Hello, and welcome to our posts! We are Team Vāyuh.ai: a group largely consisting of scientists and engineers from the UC Berkeley community with deep expertise in AI, Climate, and all things in between.


This year we have seen, heard of, or experienced a variety of temperature anomalies. For example, in the summer (July and August), a heat wave occurred over the Pacific Northwest and other regions in the Continental United States (CONUS). Temperatures soared, with Seattle hitting a historical high of 95°F. In this article, we will take a closer look at temperature anomalies over time, and the consequences going forward.


First, a few necessities. Climatology - an important but somewhat nebulous term in climate science - is a meteorological variable’s (e.g., temperature, precipitation, etc.) historical average for a specific location and a specific time period. For example, the climatology for Oakland in December can be seen in the plot below Figure 1 (pretty, isn’t it?). In layperson’s terms, climatology can be thought to imply what was true for my grandpa, is true for me.


For all our analysis in this article, we will use data from ERA5 (European Center for Medium Weather Forecast (ECMWF)) which is updated frequently and provides data into the past.

Figure 1: Climatology for Oakland. (Source: Weatherspark.com) . The horizontal axis shows time. The vertical axis shows the temperature. The red (dark) plot is the average high temperature, and the blue (dark) plot is the low. Lighter colors show standard deviations (or deviations from the mean).


Now, let us examine the average anomalies (i.e. deviations from historical averages) for temperature across the Continental United States (CONUS) across the years in Figure 2 below.

Figure 2: The anomalies here were calculated by averaging across all locations (in CONUS) and dates (in a year). On the horizontal axis, we see time (years). On the vertical axis, we see the temperature anomalies at 2m height. That is, surface temperature. We see an increasing trend of anomalies here over the years.

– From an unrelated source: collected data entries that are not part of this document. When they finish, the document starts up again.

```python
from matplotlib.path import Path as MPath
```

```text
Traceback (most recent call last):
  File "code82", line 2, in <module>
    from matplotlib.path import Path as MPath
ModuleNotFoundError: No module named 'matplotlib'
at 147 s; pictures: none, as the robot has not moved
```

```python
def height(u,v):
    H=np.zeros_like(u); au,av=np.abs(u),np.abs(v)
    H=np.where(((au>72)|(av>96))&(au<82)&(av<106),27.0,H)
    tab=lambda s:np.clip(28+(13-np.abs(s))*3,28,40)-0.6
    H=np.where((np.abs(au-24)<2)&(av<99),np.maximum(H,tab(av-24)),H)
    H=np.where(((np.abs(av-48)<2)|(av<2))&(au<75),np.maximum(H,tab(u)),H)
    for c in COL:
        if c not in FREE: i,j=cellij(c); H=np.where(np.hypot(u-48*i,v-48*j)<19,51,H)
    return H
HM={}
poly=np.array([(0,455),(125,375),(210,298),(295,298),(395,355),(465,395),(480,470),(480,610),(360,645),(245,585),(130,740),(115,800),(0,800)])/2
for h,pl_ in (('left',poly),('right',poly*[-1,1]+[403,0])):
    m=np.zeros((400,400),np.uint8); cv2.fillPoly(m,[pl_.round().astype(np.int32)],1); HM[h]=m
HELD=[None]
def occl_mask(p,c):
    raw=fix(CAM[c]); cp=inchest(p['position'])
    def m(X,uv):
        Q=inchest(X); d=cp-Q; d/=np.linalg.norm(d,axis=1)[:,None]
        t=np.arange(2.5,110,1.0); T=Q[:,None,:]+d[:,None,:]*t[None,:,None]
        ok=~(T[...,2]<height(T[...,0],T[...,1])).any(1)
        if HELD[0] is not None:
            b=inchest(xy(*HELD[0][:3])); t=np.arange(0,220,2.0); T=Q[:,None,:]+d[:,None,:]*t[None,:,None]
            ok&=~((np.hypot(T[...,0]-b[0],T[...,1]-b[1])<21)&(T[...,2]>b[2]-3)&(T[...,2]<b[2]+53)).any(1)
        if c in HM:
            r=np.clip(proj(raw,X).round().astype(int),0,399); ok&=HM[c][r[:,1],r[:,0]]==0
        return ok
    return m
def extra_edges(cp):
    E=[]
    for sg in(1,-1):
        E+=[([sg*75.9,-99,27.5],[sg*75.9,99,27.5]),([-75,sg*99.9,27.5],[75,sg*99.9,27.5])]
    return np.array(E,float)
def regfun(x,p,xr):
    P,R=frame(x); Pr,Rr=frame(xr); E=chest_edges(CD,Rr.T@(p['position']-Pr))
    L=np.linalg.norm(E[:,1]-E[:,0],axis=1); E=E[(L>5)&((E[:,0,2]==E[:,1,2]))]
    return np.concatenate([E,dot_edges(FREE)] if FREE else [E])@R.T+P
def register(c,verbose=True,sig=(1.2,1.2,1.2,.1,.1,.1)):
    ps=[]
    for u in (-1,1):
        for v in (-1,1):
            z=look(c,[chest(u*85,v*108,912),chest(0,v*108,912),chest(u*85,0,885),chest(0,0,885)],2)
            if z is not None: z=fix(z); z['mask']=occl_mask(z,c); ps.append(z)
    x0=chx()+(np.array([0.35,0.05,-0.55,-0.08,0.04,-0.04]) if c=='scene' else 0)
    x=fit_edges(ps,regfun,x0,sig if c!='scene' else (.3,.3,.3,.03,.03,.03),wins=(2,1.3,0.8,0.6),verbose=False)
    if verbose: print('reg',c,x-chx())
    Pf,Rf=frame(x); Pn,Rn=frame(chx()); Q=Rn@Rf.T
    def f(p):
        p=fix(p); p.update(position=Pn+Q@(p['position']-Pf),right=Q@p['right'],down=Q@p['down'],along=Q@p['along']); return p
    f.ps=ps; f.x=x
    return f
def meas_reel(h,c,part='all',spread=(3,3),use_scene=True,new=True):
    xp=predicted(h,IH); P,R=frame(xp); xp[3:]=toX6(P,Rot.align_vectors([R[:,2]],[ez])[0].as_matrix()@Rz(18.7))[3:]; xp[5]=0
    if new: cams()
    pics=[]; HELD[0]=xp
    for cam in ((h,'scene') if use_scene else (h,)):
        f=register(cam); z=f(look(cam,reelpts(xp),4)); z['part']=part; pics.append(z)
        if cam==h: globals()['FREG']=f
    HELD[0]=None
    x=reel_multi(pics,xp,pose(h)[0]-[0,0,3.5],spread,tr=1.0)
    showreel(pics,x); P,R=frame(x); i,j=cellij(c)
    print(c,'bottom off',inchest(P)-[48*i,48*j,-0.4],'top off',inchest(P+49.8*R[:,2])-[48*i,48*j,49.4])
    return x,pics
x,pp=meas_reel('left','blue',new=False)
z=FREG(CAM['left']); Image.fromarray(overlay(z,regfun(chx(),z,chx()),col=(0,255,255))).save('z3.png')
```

While the previous plot shows that there is an increase in anomalies, this is an incomplete story. For example, in a month, we could have 15 days of positive (heating) anomalies and 15 days of negative (cooling) anomalies. If we averaged the month, we would see no change in the average temperature.


So, let us break this apart further and look at heating and cooling anomalies separately. May they be increasing or decreasing? In Figures 3 and 4, we see that the heating anomalies are decreasing over the years while the cooling anomalies are increasing. That is, the number of days where we have 5 or 10 degrees Celsius ( ~15 to 30 Fahrenheit) anomalies are changing.


Figure 3: The anomalies here were calculated by averaging across all locations (in CONUS) and dates (in a year) but broken into heating and cooling anomalies. An anomaly here is defined as over 5’ C in deviation.



Figure 4: The anomalies here were calculated by averaging across all locations (in CONUS) and dates (in a year) but broken into heating and cooling anomalies. An anomaly here is defined as over 10’ C in deviation.


These trends reveal that, in 2020, CONUS experienced 100 days a year where temperatures were warmer by at least 5 degrees Celsius. Furthermore, at least 50 of these days are deviating over 10 degrees Celsius. Days with extreme heat are more common now than they were just 50 years ago.


Heat waves are expected to cost hundreds of millions of dollars in loss in the next few decades. What do future scenarios look like? How might this affect other perils like wildfires, extreme precipitation, or severe storms? In these articles, we will explore a variety of topics related to climate change, forecasts, AI (as pertaining to climate), and their impact on society.